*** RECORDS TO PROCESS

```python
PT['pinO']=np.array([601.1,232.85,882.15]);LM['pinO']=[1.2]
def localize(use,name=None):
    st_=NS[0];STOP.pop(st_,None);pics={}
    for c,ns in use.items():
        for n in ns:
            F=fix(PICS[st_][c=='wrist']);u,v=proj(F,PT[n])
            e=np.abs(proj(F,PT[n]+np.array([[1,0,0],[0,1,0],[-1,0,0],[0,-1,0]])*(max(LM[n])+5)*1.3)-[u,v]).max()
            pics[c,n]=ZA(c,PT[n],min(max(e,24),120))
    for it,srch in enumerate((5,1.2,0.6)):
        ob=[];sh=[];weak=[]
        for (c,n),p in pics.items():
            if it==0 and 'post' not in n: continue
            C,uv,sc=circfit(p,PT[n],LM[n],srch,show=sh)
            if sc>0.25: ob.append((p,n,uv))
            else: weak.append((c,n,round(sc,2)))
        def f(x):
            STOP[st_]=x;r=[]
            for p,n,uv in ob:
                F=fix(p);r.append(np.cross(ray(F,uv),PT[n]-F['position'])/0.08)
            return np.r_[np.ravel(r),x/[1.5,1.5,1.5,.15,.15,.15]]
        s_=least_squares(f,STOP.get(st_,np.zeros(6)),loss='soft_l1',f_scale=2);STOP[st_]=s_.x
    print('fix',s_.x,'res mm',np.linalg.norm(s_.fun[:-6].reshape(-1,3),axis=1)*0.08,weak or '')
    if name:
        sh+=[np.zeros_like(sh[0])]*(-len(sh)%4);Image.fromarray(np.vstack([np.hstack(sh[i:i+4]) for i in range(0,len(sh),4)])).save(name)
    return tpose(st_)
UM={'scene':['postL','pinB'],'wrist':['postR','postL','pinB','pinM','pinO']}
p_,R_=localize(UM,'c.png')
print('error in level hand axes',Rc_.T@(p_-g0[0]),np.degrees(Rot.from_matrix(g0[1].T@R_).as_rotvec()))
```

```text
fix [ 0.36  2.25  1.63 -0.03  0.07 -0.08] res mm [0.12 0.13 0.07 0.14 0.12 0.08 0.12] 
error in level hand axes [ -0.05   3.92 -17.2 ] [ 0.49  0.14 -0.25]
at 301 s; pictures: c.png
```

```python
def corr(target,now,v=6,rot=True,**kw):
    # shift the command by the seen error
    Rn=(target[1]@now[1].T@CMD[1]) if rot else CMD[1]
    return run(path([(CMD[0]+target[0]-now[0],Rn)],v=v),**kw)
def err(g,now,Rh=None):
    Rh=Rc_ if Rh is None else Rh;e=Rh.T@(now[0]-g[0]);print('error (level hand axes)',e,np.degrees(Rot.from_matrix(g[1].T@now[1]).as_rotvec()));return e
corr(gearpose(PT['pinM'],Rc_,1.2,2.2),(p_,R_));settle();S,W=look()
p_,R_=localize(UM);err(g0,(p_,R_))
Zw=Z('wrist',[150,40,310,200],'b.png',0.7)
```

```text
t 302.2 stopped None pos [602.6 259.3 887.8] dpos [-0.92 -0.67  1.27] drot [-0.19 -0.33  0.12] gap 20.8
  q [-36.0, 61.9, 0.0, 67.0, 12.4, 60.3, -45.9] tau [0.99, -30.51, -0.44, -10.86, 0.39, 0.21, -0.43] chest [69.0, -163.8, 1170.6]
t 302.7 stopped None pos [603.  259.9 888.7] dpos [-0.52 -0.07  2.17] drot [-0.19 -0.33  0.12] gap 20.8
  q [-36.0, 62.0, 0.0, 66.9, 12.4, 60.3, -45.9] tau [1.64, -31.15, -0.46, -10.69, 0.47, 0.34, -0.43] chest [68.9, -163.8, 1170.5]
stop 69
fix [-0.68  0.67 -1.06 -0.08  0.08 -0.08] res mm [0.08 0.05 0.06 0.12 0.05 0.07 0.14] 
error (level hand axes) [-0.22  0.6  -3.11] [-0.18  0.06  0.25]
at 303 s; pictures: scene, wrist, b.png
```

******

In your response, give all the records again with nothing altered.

```python
PT['pinO']=np.array([601.1,232.85,882.15]);LM['pinO']=[1.2]
def localize(use,name=None):
    st_=NS[0];STOP.pop(st_,None);pics={}
    for c,ns in use.items():
        for n in ns:
            F=fix(PICS[st_][c=='wrist']);u,v=proj(F,PT[n])
            e=np.abs(proj(F,PT[n]+np.array([[1,0,0],[0,1,0],[-1,0,0],[0,-1,0]])*(max(LM[n])+5)*1.3)-[u,v]).max()
            pics[c,n]=ZA(c,PT[n],min(max(e,24),120))
    for it,srch in enumerate((5,1.2,0.6)):
        ob=[];sh=[];weak=[]
        for (c,n),p in pics.items():
            if it==0 and 'post' not in n: continue
            C,uv,sc=circfit(p,PT[n],LM[n],srch,show=sh)
            if sc>0.25: ob.append((p,n,uv))
            else: weak.append((c,n,round(sc,2)))
        def f(x):
            STOP[st_]=x;r=[]
            for p,n,uv in ob:
                F=fix(p);r.append(np.cross(ray(F,uv),PT[n]-F['position'])/0.08)
            return np.r_[np.ravel(r),x/[1.5,1.5,1.5,.15,.15,.15]]
        s_=least_squares(f,STOP.get(st_,np.zeros(6)),loss='soft_l1',f_scale=2);STOP[st_]=s_.x
    print('fix',s_.x,'res mm',np.linalg.norm(s_.fun[:-6].reshape(-1,3),axis=1)*0.08,weak or '')
    if name:
        sh+=[np.zeros_like(sh[0])]*(-len(sh)%4);Image.fromarray(np.vstack([np.hstack(sh[i:i+4]) for i in range(0,len(sh),4)])).save(name)
    return tpose(st_)
UM={'scene':['postL','pinB'],'wrist':['postR','postL','pinB','pinM','pinO']}
p_,R_=localize(UM,'c.png')
print('error in level hand axes',Rc_.T@(p_-g0[0]),np.degrees(Rot.from_matrix(g0[1].T@R_).as_rotvec()))
```

```text
fix [ 0.36  2.25  1.63 -0.03  0.07 -0.08] res mm [0.12 0.13 0.07 0.14 0.12 0.08 0.12] 
error in level hand axes [ -0.05   3.92 -17.2 ] [ 0.49  0.14 -0.25]
at 301 s; pictures: c.png
```

```python
def corr(target,now,v=6,rot=True,**kw):
    # shift the command by the seen error
    Rn=(target[1]@now[1].T@CMD[1]) if rot else CMD[1]
    return run(path([(CMD[0]+target[0]-now[0],Rn)],v=v),**kw)
def err(g,now,Rh=None):
    Rh=Rc_ if Rh is None else Rh;e=Rh.T@(now[0]-g[0]);print('error (level hand axes)',e,np.degrees(Rot.from_matrix(g[1].T@now[1]).as_rotvec()));return e
corr(gearpose(PT['pinM'],Rc_,1.2,2.2),(p_,R_));settle();S,W=look()
p_,R_=localize(UM);err(g0,(p_,R_))
Zw=Z('wrist',[150,40,310,200],'b.png',0.7)
```

```text
t 302.2 stopped None pos [602.6 259.3 887.8] dpos [-0.92 -0.67  1.27] drot [-0.19 -0.33  0.12] gap 20.8
  q [-36.0, 61.9, 0.0, 67.0, 12.4, 60.3, -45.9] tau [0.99, -30.51, -0.44, -10.86, 0.39, 0.21, -0.43] chest [69.0, -163.8, 1170.6]
t 302.7 stopped None pos [603.  259.9 888.7] dpos [-0.52 -0.07  2.17] drot [-0.19 -0.33  0.12] gap 20.8
  q [-36.0, 62.0, 0.0, 66.9, 12.4, 60.3, -45.9] tau [1.64, -31.15, -0.46, -10.69, 0.47, 0.34, -0.43] chest [68.9, -163.8, 1170.5]
stop 69
fix [-0.68  0.67 -1.06 -0.08  0.08 -0.08] res mm [0.08 0.05 0.06 0.12 0.05 0.07 0.14] 
error (level hand axes) [-0.22  0.6  -3.11] [-0.18  0.06  0.25]
at 303 s; pictures: scene, wrist, b.png
```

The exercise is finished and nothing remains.